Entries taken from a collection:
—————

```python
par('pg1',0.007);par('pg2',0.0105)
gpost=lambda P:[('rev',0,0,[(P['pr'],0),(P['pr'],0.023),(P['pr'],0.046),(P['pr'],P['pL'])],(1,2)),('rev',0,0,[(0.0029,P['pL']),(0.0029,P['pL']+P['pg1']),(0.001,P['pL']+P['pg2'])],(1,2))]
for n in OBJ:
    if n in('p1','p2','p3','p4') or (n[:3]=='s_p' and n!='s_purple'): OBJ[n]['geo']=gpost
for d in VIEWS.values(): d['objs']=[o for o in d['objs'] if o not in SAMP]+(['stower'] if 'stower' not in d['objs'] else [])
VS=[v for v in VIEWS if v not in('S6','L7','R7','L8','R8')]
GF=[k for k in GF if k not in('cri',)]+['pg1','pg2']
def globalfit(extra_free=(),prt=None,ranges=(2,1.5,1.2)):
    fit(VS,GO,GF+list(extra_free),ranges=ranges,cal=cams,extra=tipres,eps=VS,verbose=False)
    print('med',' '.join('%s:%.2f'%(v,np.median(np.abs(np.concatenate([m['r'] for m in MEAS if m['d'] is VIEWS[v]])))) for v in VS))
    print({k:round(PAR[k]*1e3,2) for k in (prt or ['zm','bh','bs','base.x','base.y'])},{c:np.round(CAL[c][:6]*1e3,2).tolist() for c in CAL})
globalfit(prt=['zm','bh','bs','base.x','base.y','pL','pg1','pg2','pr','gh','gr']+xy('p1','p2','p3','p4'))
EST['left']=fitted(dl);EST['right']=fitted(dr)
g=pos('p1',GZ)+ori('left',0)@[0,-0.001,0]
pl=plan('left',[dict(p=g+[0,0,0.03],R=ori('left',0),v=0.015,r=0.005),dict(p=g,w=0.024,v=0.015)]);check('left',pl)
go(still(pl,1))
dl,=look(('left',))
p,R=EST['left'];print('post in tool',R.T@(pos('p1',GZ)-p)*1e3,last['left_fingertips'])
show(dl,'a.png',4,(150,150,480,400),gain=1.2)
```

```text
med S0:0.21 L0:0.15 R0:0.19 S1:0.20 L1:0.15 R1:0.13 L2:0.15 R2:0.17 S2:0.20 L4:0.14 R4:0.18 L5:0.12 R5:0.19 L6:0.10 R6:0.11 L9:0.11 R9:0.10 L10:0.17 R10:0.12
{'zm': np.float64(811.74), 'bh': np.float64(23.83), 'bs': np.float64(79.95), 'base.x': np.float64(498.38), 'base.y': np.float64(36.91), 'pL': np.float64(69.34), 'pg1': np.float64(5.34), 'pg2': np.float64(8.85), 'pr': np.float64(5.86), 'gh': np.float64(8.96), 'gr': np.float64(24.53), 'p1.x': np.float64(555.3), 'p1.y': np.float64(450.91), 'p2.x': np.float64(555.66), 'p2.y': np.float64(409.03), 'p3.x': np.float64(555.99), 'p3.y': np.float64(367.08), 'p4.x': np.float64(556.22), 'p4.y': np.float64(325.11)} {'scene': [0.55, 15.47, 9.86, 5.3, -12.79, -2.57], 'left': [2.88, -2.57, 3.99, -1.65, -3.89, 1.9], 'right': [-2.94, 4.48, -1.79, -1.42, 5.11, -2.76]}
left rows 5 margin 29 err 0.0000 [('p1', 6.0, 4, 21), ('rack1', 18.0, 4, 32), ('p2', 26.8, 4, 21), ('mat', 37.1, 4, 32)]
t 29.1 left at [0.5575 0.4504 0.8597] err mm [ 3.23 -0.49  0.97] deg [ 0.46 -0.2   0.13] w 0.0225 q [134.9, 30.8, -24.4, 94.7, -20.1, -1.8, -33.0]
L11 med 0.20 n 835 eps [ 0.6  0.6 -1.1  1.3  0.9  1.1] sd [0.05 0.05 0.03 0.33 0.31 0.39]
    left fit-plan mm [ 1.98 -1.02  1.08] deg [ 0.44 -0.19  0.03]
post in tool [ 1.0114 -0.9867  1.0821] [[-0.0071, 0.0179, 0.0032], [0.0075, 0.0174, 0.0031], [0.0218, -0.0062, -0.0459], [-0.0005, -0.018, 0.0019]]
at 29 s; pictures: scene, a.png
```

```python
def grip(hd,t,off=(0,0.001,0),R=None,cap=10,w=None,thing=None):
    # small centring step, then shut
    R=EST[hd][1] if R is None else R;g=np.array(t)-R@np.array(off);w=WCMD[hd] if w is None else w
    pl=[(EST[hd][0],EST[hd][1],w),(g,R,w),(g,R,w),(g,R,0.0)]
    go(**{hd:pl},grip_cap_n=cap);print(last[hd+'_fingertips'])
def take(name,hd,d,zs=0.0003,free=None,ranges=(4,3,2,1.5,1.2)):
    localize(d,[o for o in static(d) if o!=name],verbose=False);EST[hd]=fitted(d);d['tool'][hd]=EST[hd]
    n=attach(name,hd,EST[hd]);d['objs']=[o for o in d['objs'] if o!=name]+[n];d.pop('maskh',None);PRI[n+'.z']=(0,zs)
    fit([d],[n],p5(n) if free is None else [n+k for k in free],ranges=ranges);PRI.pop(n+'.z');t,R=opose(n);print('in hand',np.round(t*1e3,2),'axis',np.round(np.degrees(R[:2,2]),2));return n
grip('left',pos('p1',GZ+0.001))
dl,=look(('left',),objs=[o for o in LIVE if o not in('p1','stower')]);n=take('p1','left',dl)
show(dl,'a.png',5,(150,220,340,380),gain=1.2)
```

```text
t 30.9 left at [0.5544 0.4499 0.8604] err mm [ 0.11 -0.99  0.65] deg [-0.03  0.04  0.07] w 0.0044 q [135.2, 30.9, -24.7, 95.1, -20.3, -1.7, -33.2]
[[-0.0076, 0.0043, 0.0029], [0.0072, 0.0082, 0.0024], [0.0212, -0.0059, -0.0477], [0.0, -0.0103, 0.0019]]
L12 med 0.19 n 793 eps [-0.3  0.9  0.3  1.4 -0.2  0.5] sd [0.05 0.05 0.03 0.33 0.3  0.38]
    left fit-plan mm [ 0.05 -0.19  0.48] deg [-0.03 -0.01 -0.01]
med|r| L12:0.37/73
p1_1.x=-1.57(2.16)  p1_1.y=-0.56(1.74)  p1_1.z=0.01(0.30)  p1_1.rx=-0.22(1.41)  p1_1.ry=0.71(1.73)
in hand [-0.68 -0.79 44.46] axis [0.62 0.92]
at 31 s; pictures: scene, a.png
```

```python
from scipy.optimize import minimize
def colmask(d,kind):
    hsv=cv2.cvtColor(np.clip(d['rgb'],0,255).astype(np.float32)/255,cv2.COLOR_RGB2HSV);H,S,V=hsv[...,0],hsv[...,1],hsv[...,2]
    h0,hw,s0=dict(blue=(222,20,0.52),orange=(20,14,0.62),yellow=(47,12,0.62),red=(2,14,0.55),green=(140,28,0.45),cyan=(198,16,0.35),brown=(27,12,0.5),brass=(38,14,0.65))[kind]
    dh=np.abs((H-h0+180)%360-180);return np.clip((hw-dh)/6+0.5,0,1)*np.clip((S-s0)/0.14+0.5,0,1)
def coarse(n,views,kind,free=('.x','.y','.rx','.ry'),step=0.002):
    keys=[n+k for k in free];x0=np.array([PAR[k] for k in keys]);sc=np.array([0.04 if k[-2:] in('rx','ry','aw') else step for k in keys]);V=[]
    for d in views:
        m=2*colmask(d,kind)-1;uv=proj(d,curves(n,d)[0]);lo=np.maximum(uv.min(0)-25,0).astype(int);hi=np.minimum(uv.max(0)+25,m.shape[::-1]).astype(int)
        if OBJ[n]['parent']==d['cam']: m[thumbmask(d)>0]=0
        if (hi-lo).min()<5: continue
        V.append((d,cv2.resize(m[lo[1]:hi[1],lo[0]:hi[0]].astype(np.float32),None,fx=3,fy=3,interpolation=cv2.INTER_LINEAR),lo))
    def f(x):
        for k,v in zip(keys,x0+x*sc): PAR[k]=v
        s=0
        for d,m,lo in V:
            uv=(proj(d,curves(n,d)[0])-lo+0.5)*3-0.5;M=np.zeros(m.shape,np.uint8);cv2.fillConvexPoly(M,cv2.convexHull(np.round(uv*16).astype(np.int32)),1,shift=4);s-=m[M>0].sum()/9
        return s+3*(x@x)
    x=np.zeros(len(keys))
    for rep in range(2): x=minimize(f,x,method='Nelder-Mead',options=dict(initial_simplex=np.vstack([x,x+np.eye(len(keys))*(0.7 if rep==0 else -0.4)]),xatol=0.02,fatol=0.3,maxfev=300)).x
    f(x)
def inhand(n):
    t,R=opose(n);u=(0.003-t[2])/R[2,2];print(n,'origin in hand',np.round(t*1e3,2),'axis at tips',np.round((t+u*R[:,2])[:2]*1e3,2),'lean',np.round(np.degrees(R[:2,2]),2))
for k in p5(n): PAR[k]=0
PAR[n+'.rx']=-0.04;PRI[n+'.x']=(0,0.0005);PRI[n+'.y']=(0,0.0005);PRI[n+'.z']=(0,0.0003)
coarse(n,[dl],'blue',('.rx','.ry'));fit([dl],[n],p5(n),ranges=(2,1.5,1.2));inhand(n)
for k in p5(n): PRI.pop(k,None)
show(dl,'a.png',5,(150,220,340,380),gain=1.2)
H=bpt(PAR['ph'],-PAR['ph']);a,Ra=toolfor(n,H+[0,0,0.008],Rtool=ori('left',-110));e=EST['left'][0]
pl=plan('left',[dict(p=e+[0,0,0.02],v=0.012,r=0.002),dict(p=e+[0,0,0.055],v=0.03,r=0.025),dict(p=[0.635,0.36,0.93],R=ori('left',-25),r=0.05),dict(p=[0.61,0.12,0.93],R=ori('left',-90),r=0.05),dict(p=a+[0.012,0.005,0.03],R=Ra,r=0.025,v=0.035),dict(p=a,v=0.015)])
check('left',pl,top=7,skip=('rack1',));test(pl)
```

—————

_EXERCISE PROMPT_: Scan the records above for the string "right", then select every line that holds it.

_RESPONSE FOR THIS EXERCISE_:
EST['left']=fitted(dl);EST['right']=fitted(dr)
{'zm': np.float64(811.74), 'bh': np.float64(23.83), 'bs': np.float64(79.95), 'base.x': np.float64(498.38), 'base.y': np.float64(36.91), 'pL': np.float64(69.34), 'pg1': np.float64(5.34), 'pg2': np.float64(8.85), 'pr': np.float64(5.86), 'gh': np.float64(8.96), 'gr': np.float64(24.53), 'p1.x': np.float64(555.3), 'p1.y': np.float64(450.91), 'p2.x': np.float64(555.66), 'p2.y': np.float64(409.03), 'p3.x': np.float64(555.99), 'p3.y': np.float64(367.08), 'p4.x': np.float64(556.22), 'p4.y': np.float64(325.11)} {'scene': [0.55, 15.47, 9.86, 5.3, -12.79, -2.57], 'left': [2.88, -2.57, 3.99, -1.65, -3.89, 1.9], 'right': [-2.94, 4.48, -1.79, -1.42, 5.11, -2.76]}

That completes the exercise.